DSM merupakan salah satu jenis sistem klasifikasi yang menerapkan sistem kategori untuk kriteria diagnostik. Jenis sistem kategori yang dipakainya adalah sistem multiaksis. Pada sistem ini, diagnosis hanya dapat dilakukan dengan persyaratan adanya berbagai jenis gejala.[2]

DSM-4 dan DSM-4-TR

DSM-4 diterbitkan oleh Asosiasi Psikiatri Amerika pada tahun 1994.[3] DSM-4-TR memberikan kriteria diagnostik untuk trauma. Kriteria ini menetapkan bahwa trauma hanya dapat dirasakan oleh individu yang mengalami, menyaksikan, atau menghadapi kejadian-kejadian yang berbentuk ancaman yang nyata. Ancaman ini meliputi ancaman kematian, cedera serius, dan ancaman terhadap integritas tubuh. Kriteria trauma pada ancaman kematian meliuputi ancaman kematian saja ataupun kematian yang nyata. Sedangkan kriteria untuk ancaman terhadap integritas tubuh berlaku pada pengalaman pribadi ataupun pengalaman orang lain.
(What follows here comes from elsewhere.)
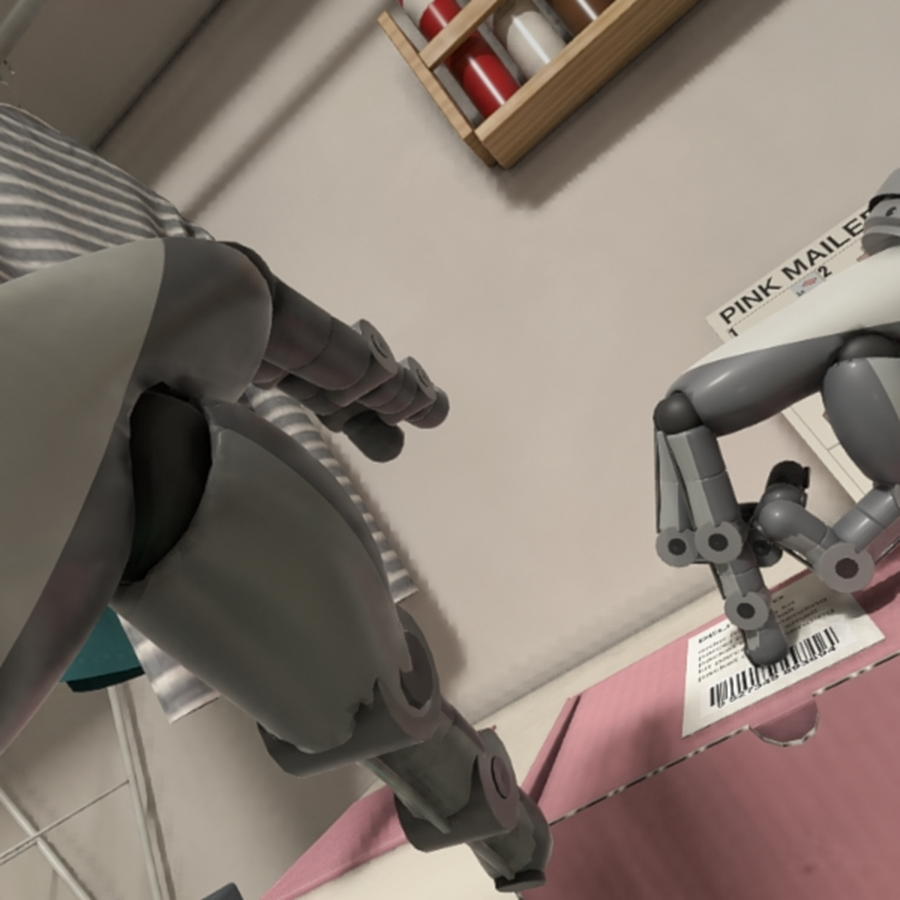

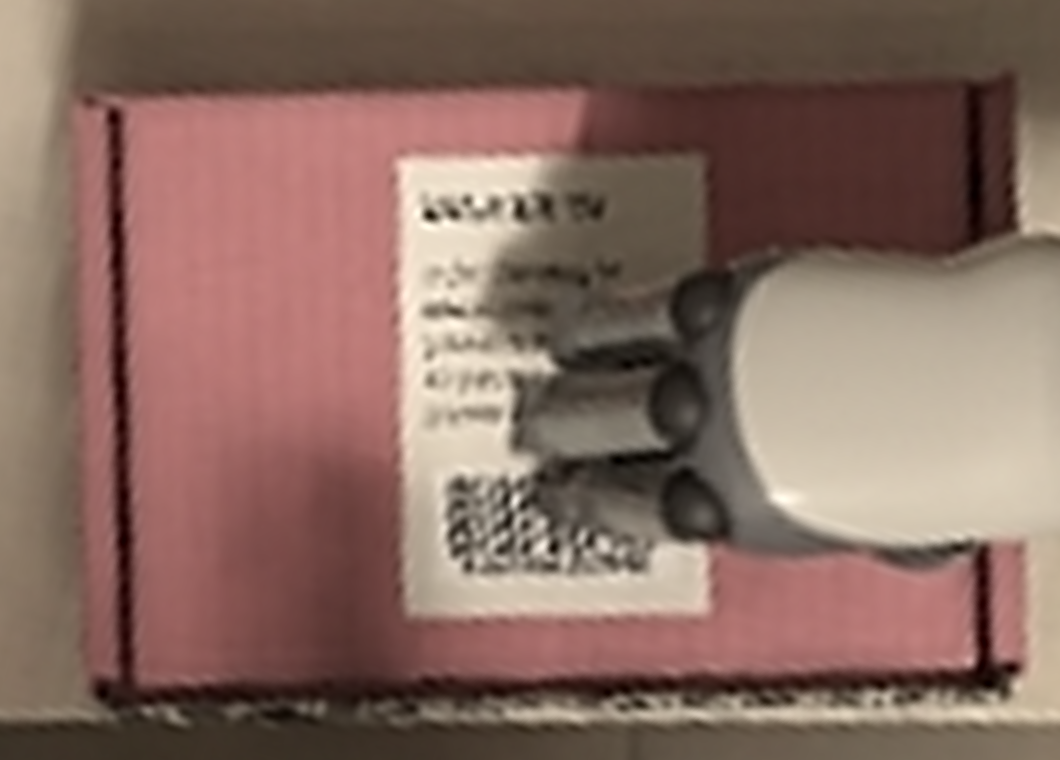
Kriteria trauma ini menambahkan bahwa trauma hanya ditetapkan pada ancaman-ancaman tersebut dengan adanya tanggapan berupa rasa ketakutan yang luar biasa, rasa ketidakberdayaan maupun perasaan horor.[4]

DSM-5

Penerbitan DSM-5 dilakukan pada tahun 2013.[5] Kekurangan dari DSM-5 adalah belum membahas mengenai gangguan kecanduan internet yang dialami oleh masyarakat modern. Penyebabnya adalah penelitian-penelitian yang telah dilakukan oleh para ahli masih belum memadai.[6] Sementara itu, gangguan skizoafektif sempat dipertimbangkan untuk dihapus dalam penyusunan DSM-5.[7]

Diagnosis

Diagnosis DSM umum

Kleptomania

DSM secara umum menetapkan kriteria diagnostik untuk kleptomania adalah perilaku mencuri barang yang dilakukan secara berulang karena hilangnya pengendalian diri dari pasien. Pasien biasanya tidak memiliki kebutuhan atas barang yang dicurinya dan tidak berniat pula untuk menjualnya. Kriteria lainnya adalah kondisi ketegangan dari pasien selama melakukan pencurian. Pasien juga mengalami kepuasan setelah berhasil mencuri sesuatu. Kriteria lain yang ditetapkan adalah alasan mencuri yang tidak disebabkan oleh kemarahan, balas dendam. Pencurian juga tidak dilakukan sebagai akibat dari adanya halusinasi atau delusi.[8]

Diagnosis DSM-3

DSM-3 merupakan DSM yang pertama kali membahas mengenai transseksualisme. Gangguan ini pertama kali dimasukkan ke dalam kategori dianostik pada tahun 1980 bersamaan dengan penerbitan DSM-3.[9] Pengenalan mengenai kekikukan juga dilakukan di dalam hasil revisi dari DSM-3. Asosiasi Psikiatri Amerika memperkenalkan istilah "kekikukan" pada tahun 1987.[10]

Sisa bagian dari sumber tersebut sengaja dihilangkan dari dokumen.